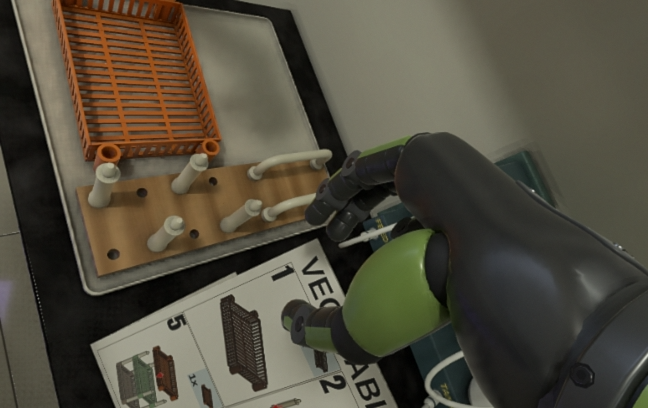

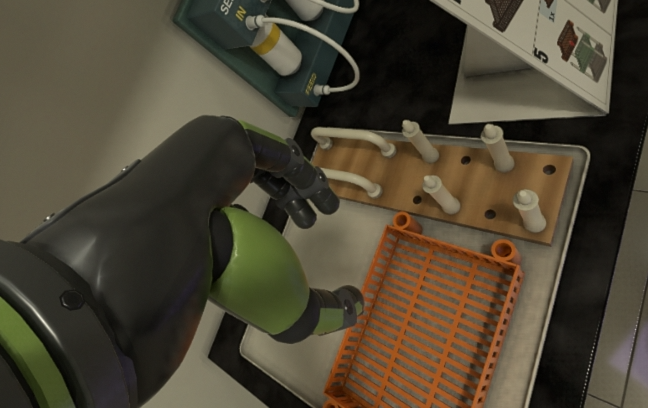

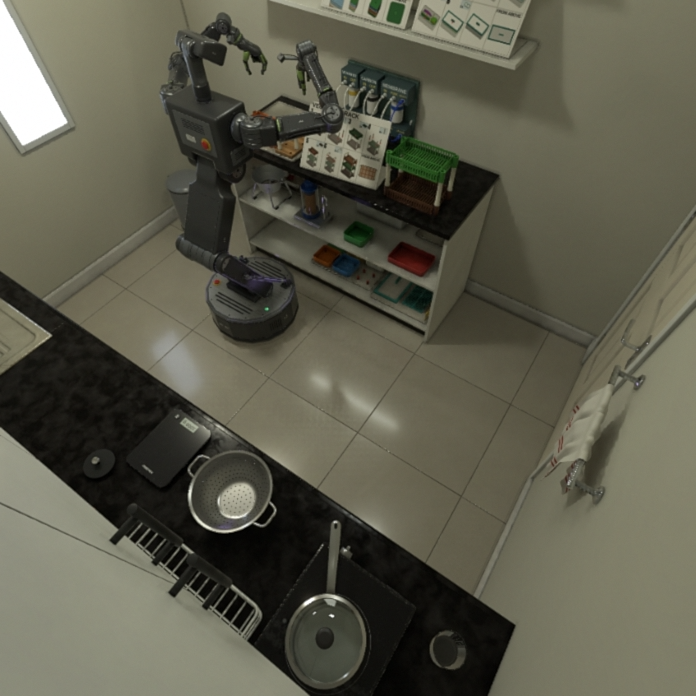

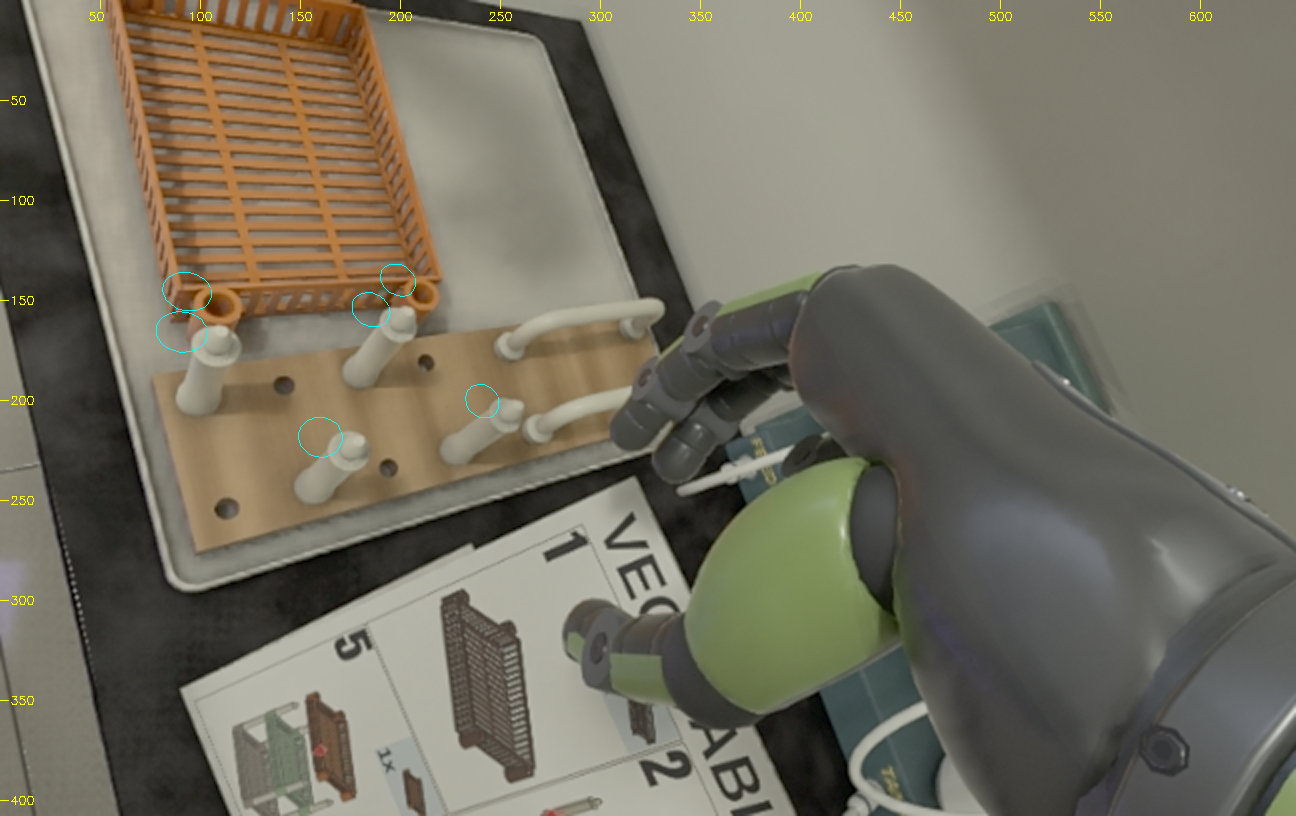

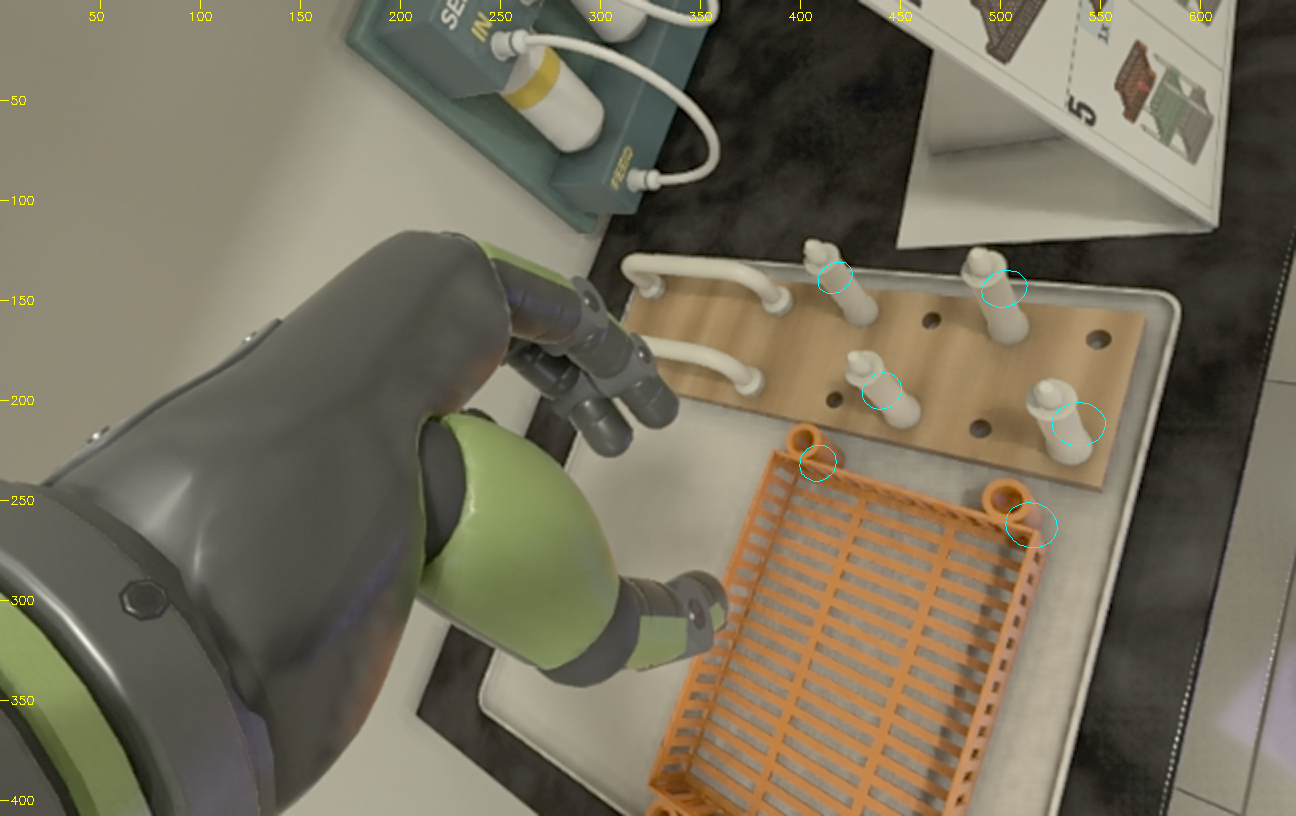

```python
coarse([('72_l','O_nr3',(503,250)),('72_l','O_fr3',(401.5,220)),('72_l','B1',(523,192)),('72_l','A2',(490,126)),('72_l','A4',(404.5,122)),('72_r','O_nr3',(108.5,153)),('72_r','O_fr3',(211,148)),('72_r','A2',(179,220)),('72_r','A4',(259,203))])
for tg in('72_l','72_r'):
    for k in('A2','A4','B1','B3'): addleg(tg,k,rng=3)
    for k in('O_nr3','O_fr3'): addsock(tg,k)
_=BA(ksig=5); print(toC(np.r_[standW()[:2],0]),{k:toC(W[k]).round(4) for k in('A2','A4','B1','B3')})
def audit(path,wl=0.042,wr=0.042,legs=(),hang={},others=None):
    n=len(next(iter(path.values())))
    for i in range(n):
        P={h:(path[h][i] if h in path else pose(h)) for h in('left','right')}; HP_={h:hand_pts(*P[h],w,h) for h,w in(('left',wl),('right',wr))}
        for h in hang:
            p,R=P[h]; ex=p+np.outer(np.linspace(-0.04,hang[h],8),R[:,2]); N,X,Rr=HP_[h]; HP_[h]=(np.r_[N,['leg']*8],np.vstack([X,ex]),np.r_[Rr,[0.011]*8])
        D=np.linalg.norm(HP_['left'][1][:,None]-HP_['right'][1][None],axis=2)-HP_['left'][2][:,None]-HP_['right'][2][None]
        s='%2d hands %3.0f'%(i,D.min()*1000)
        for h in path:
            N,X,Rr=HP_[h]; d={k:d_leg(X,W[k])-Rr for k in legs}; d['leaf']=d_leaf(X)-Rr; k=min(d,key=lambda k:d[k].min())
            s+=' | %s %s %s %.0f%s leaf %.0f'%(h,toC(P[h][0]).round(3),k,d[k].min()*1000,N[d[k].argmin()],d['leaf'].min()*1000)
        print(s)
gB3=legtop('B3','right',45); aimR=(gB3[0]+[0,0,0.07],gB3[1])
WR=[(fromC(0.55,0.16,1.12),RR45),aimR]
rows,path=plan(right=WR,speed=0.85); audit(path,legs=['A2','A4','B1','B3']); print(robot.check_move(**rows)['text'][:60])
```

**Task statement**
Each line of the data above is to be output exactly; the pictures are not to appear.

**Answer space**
```python
coarse([('72_l','O_nr3',(503,250)),('72_l','O_fr3',(401.5,220)),('72_l','B1',(523,192)),('72_l','A2',(490,126)),('72_l','A4',(404.5,122)),('72_r','O_nr3',(108.5,153)),('72_r','O_fr3',(211,148)),('72_r','A2',(179,220)),('72_r','A4',(259,203))])
for tg in('72_l','72_r'):
    for k in('A2','A4','B1','B3'): addleg(tg,k,rng=3)
    for k in('O_nr3','O_fr3'): addsock(tg,k)
_=BA(ksig=5); print(toC(np.r_[standW()[:2],0]),{k:toC(W[k]).round(4) for k in('A2','A4','B1','B3')})
def audit(path,wl=0.042,wr=0.042,legs=(),hang={},others=None):
    n=len(next(iter(path.values())))
    for i in range(n):
        P={h:(path[h][i] if h in path else pose(h)) for h in('left','right')}; HP_={h:hand_pts(*P[h],w,h) for h,w in(('left',wl),('right',wr))}
        for h in hang:
            p,R=P[h]; ex=p+np.outer(np.linspace(-0.04,hang[h],8),R[:,2]); N,X,Rr=HP_[h]; HP_[h]=(np.r_[N,['leg']*8],np.vstack([X,ex]),np.r_[Rr,[0.011]*8])
        D=np.linalg.norm(HP_['left'][1][:,None]-HP_['right'][1][None],axis=2)-HP_['left'][2][:,None]-HP_['right'][2][None]
        s='%2d hands %3.0f'%(i,D.min()*1000)
        for h in path:
            N,X,Rr=HP_[h]; d={k:d_leg(X,W[k])-Rr for k in legs}; d['leaf']=d_leaf(X)-Rr; k=min(d,key=lambda k:d[k].min())
            s+=' | %s %s %s %.0f%s leaf %.0f'%(h,toC(P[h][0]).round(3),k,d[k].min()*1000,N[d[k].argmin()],d['leaf'].min()*1000)
        print(s)
gB3=legtop('B3','right',45); aimR=(gB3[0]+[0,0,0.07],gB3[1])
WR=[(fromC(0.55,0.16,1.12),RR45),aimR]
rows,path=plan(right=WR,speed=0.85); audit(path,legs=['A2','A4','B1','B3']); print(robot.check_move(**rows)['text'][:60])
```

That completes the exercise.